1997_02_february_oj tort and crime

I once had a lecturer in tort law (civil wrongs) who decried signs he saw in rural areas saying: “”Trespassers will be prosecuted”.

“”Trespassers cannot be prosecuted,” he said. “”This is nonsense. Trespass is not a criminal offence. It is a tort. They cannot be prosecuted. They can only be sued.”

The point helps illustrate the seeming inconsistency between the ghastly O. J. Simpson being acquitted of the crime of murder but found liable of the tort of causing death.

A single action, like killing someone or running them over in a car, can be both a tort and a crime. But there are four essential difference between the legal treatment of a tort and crime.

With a crime the state prosecutes (and pays for the prosecution); the penalty is imprisonment or a fine payable to the state; the state has to prove its case beyond a reasonable doubt and there are strict rules about what evidence can be admitted. With a tort a private person sues and pays for it (unless they win and the court awards them costs); the remedy is payment of damages, there can be no imprisonment; the case only has to be shown to be the most likely scenario (not the conclusively proven scenario); a lot of evidence is admissible that would not be admissible in a criminal trial.

In Australia there is a further difference. Criminal trial are heard by a jury; civil cases, with few exceptions, are heard by judge alone.

Overall, it means that a civil trial is much more likely to result in a person being found liable than a criminal trial.

So why aren’t there more civil trials in these days of frustration with the justice system and victims’ rights. The answer is money. Most people charged with crimes are penniless. There is no point in suing someone without any money. Worse, you have to pay your own costs because the state will not underwrite a civil action.

Many people would explain the OJ case in their own mind as a bizarre aberration of the legal system; guilty and not guilty at the same time. Not so. Rather he is criminally not guilty and civilly not liable. Another analogy might explain the legal difference.

(Although there is another practical explanation: in the criminal trial a mostly black jury blinded themselves to the evidence and acquitted on racial grounds.)

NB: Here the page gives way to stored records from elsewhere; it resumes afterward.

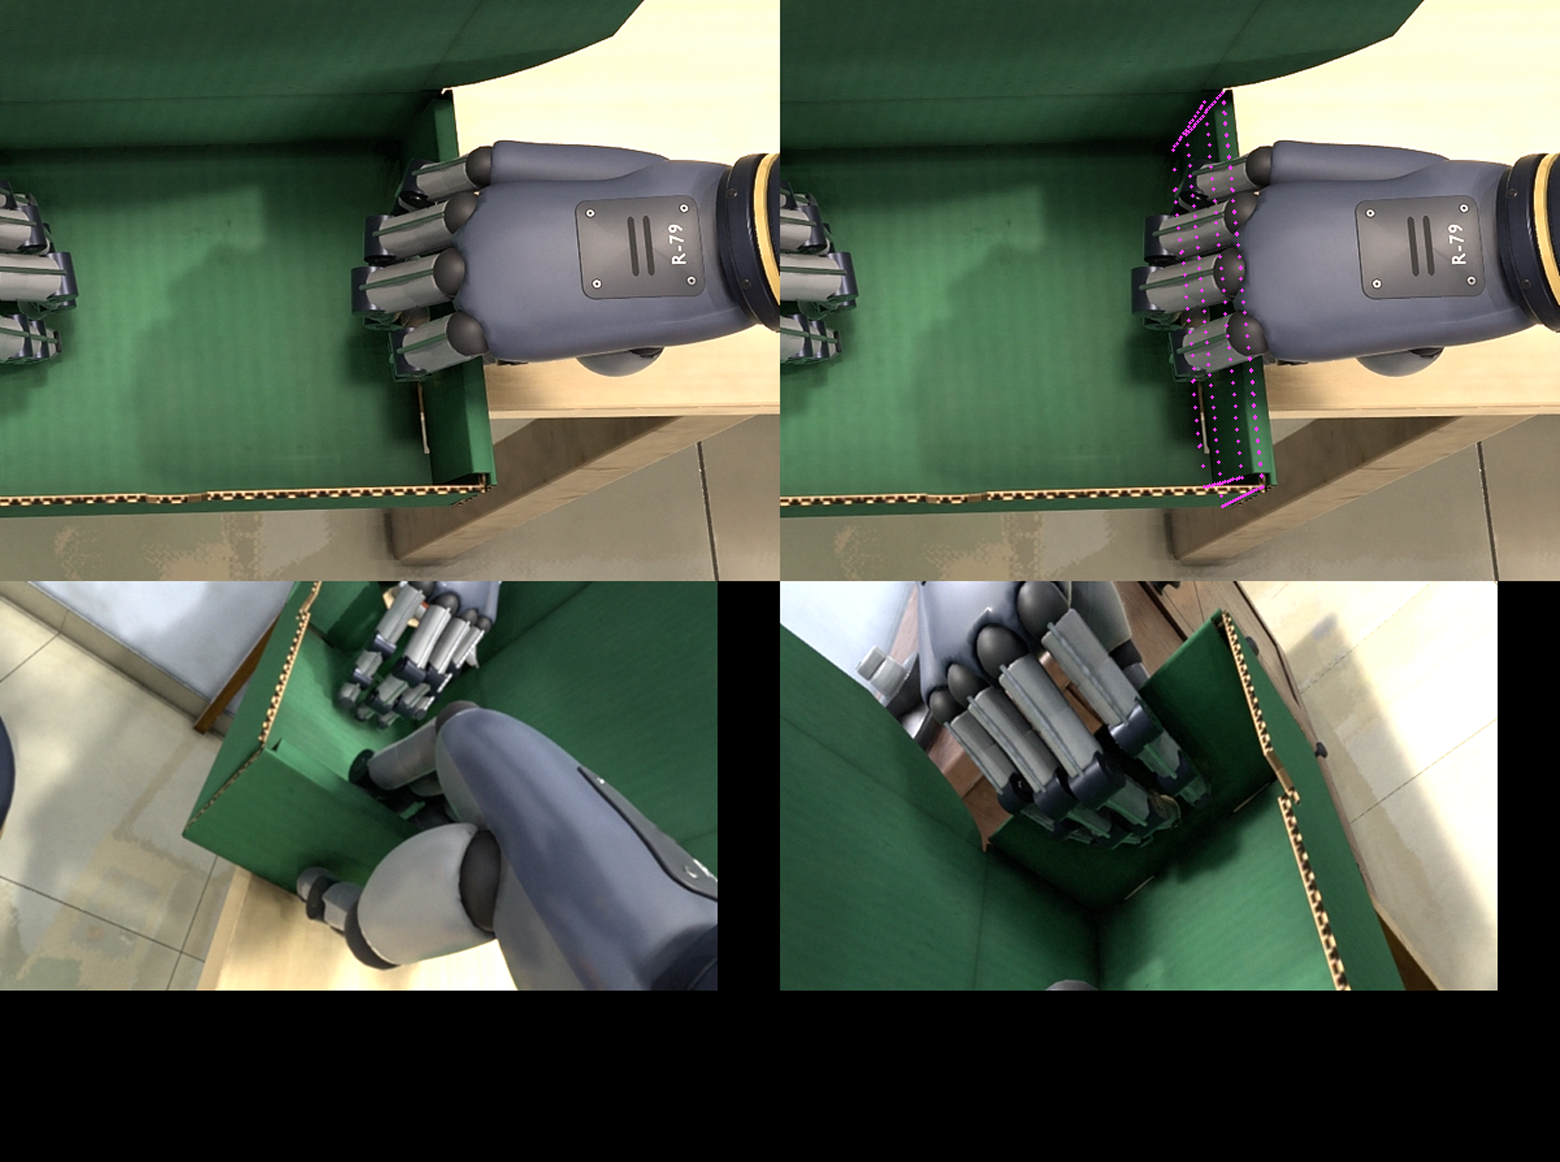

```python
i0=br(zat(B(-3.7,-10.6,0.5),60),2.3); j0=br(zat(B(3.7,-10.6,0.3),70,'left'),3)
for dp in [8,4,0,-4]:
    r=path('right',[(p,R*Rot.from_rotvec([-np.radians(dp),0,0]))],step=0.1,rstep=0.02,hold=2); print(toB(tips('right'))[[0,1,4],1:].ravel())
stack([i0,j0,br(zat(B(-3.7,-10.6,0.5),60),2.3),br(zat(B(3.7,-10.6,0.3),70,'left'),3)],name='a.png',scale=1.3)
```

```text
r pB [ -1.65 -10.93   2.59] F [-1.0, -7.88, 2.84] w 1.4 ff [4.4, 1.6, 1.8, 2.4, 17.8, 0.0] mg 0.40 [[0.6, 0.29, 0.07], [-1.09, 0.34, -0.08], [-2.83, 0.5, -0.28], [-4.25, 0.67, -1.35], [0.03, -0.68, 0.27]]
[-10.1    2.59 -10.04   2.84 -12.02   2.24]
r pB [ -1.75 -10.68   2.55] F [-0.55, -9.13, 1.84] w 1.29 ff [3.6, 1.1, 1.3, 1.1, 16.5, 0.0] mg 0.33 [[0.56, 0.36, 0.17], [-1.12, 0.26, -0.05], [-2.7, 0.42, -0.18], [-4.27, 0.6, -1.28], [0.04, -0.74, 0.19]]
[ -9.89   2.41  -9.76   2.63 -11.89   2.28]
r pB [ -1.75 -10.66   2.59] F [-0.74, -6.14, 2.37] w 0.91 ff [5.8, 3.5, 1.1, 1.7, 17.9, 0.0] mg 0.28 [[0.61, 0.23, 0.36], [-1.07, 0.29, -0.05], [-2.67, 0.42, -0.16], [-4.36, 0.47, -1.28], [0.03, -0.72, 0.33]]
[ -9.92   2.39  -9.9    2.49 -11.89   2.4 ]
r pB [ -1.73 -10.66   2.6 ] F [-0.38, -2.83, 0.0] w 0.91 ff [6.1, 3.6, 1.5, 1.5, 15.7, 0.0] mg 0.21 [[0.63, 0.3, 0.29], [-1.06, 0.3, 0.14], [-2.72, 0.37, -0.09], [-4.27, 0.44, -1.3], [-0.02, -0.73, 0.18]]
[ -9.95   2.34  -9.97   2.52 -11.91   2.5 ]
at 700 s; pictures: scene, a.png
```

The legal difference between civil and criminal cases comes up with insurance. A heavily insured house is burnt to the ground and the owner escapes in his pyjamas with a box a matches in his pocket. Incidentally, his irreplacable wife, two children and photo albums were at his mother-in-law’s place that night.

The owner is charged with arson. There is no evidence of any human interference in the fire and he is acquitted of the crime because it is not proven beyond a reasonably doubt. The insurance company, however, asserts that it is a case of arson and that the circumstantial evidence points to the owner. It refuses to pay up and the owner sues. The judges says it is more likely than not the owner burnt down the house to pick up the insurance and strikes out the claim.

It is in the public interest that the man does not go to jail on such flimsy evidence. But it is also in the public interest that where it is likely, but not proven, people are scam insurance companies they should not get paid.

Therein lies the sense in the perversity of the OJ verdicts.